Monday, January 19, 2015

Friday

From Friday: Sobering. Our pregnant lady with Ebola died today :'-( hard to see someone struggle so much this morning. She wanted to go outside this morning and I wish we could have taken her--but she was far too weak to move from the mattress on the bed to the mattress floor and would never have made it outside without all 4 of us carrying her in a stretcher. She wasn't able to do anything for herself today and passed this afternoon.
They record deaths but we counted her as one although she was pregnant. Which means the death total in West Africa is higher than the numbers show. Records are kept of the pregnant women who die but their babies aren't actually in the totals. Her baby has been showing less and less movement-can't do fetal heart sounds nor ultrasounds here, only palpating (feeling) for baby's movements and asking mom if baby has moved. Many of the staff speak Pidgin English here which I am slowly learning. Some of our patients speak Pidgin but most speak Temne, a local language.

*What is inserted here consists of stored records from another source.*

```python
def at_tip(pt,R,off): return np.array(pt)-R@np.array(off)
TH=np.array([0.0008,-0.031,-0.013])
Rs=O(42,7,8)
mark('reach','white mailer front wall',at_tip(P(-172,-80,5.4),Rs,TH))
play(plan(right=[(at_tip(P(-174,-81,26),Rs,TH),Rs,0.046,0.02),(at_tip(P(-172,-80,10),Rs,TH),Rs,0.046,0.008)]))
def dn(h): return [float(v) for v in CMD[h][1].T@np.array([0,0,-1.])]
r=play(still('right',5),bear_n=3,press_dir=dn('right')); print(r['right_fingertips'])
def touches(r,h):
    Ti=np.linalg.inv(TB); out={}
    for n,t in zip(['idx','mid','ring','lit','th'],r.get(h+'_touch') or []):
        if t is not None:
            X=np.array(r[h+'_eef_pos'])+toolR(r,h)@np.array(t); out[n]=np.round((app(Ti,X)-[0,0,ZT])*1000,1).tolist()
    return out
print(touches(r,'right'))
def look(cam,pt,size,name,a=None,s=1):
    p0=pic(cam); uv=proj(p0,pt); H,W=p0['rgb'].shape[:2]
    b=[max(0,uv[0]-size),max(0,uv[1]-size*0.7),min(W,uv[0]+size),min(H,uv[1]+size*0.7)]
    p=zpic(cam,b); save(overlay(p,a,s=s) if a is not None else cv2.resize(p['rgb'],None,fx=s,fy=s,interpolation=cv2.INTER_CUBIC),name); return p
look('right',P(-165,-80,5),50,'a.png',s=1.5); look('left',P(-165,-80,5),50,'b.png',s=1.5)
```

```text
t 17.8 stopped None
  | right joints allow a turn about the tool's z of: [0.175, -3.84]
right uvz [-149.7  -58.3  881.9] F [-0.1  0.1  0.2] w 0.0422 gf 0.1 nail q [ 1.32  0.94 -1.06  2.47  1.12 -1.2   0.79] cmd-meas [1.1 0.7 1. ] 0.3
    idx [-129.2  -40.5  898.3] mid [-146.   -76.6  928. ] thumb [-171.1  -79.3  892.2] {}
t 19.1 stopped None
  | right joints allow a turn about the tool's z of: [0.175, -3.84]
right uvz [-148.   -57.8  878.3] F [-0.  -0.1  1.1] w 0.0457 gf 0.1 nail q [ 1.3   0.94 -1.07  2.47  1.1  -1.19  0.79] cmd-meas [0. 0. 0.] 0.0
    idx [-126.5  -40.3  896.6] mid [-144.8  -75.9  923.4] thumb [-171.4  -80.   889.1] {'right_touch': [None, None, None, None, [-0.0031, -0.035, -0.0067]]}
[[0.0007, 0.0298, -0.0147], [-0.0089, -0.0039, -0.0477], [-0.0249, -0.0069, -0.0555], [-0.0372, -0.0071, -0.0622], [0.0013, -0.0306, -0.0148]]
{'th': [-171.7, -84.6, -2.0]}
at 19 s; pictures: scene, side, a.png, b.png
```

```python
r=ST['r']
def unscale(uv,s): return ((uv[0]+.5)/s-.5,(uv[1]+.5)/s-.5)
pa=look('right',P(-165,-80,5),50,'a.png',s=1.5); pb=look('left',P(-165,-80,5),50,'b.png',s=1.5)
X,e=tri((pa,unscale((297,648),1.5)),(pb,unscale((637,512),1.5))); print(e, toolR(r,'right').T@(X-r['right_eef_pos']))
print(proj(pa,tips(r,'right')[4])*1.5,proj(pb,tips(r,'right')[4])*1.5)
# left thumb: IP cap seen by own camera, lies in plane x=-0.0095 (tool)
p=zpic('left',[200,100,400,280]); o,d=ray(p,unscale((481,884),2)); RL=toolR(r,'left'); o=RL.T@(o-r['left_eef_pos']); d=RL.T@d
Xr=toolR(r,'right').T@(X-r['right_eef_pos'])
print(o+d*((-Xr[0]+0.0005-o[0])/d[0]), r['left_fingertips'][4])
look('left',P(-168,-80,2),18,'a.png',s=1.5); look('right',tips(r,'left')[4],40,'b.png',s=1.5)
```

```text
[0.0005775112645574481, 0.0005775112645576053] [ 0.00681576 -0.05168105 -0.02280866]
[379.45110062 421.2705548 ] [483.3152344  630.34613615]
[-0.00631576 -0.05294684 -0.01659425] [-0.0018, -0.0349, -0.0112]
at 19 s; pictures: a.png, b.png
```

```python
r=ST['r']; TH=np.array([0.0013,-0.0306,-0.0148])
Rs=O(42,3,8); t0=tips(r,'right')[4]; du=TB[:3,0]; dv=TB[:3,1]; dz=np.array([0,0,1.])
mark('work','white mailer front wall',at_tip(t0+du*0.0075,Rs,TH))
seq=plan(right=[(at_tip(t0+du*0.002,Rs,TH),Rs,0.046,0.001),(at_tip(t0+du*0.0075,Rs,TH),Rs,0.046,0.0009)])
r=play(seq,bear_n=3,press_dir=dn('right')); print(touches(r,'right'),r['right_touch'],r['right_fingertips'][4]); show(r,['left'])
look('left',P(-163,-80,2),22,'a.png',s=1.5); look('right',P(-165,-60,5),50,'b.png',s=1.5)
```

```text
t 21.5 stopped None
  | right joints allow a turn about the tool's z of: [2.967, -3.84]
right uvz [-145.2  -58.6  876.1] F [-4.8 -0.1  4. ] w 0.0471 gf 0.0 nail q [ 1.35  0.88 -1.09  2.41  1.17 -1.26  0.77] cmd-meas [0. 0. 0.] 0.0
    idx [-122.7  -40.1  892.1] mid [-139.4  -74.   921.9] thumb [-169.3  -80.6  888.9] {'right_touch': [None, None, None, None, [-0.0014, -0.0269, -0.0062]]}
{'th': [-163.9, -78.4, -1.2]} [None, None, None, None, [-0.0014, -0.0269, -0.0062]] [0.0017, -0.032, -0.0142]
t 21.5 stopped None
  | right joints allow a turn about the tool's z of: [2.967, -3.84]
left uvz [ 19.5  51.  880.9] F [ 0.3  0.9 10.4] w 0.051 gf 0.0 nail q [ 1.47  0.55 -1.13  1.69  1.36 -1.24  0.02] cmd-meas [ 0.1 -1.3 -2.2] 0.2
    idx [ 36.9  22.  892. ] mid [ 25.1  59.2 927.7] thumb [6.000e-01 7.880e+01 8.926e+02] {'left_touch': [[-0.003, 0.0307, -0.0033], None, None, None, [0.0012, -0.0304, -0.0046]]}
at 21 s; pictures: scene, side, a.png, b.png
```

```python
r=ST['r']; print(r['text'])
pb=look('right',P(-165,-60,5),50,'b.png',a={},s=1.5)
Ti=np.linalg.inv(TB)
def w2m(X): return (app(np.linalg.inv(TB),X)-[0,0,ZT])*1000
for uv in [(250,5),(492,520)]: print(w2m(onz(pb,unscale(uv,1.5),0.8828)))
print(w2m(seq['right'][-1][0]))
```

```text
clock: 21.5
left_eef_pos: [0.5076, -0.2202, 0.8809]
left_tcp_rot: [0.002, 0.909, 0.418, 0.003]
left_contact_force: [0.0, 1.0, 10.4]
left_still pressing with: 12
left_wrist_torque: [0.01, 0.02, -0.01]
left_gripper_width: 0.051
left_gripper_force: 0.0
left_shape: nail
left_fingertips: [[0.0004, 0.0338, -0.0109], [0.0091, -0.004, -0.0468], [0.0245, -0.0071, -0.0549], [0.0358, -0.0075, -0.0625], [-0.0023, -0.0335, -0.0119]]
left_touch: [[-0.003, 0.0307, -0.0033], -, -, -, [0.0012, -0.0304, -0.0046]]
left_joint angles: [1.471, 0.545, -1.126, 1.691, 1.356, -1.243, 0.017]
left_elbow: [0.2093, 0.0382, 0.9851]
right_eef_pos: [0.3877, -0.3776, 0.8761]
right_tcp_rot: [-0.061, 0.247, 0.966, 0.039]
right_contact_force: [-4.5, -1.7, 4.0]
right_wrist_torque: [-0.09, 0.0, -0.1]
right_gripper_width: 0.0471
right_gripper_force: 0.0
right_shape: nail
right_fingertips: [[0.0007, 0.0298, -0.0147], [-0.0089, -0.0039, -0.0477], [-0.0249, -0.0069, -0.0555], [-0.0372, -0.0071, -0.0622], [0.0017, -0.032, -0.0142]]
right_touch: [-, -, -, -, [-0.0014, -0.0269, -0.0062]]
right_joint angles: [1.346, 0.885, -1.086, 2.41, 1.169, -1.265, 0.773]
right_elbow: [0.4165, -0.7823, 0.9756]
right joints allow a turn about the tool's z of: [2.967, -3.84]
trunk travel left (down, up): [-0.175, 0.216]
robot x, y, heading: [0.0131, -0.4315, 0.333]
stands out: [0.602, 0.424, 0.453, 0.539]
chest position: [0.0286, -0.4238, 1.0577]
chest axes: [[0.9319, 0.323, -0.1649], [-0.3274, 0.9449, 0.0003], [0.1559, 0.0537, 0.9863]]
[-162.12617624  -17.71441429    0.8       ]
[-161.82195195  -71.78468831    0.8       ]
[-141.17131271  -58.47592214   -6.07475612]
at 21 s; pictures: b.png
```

Today was day three of "hot training." Jasmine and I went in this am to watch lab draws and Jasmine drew the last pt's blood and got it on the first try, difficult to do when double-gloved! We were in about an hour.
After lunch we learned 5 more patients were coming, two again stretcher-bound and very sick. The first one we didn't even triage the medical team just stretcher-carried her into the "probable" ward. My partner Isata and I were assigned pt care. We started in the first ward and we were supposed to go to all 3, however, my goggles began to slip into my eyes and I had to go doff. And as skin was exposed, I also got a wash of 0.5% chlorine to the face! Not so pleasant but better than Ebola.

As soon as the least bit of skin is exposed you must leave. My partner did one or two more things and also had a goggle problem-hers went too high on her head. We may have been inside 20 minutes when we had to leave. But again, we want to protect staff. We have to do "corner checks" periodically while in the unit. Your partner must be able to see all 4 corners of the hood underneath your goggles. If you "lose a corner" you leave because you are close to having skin exposed near your eye.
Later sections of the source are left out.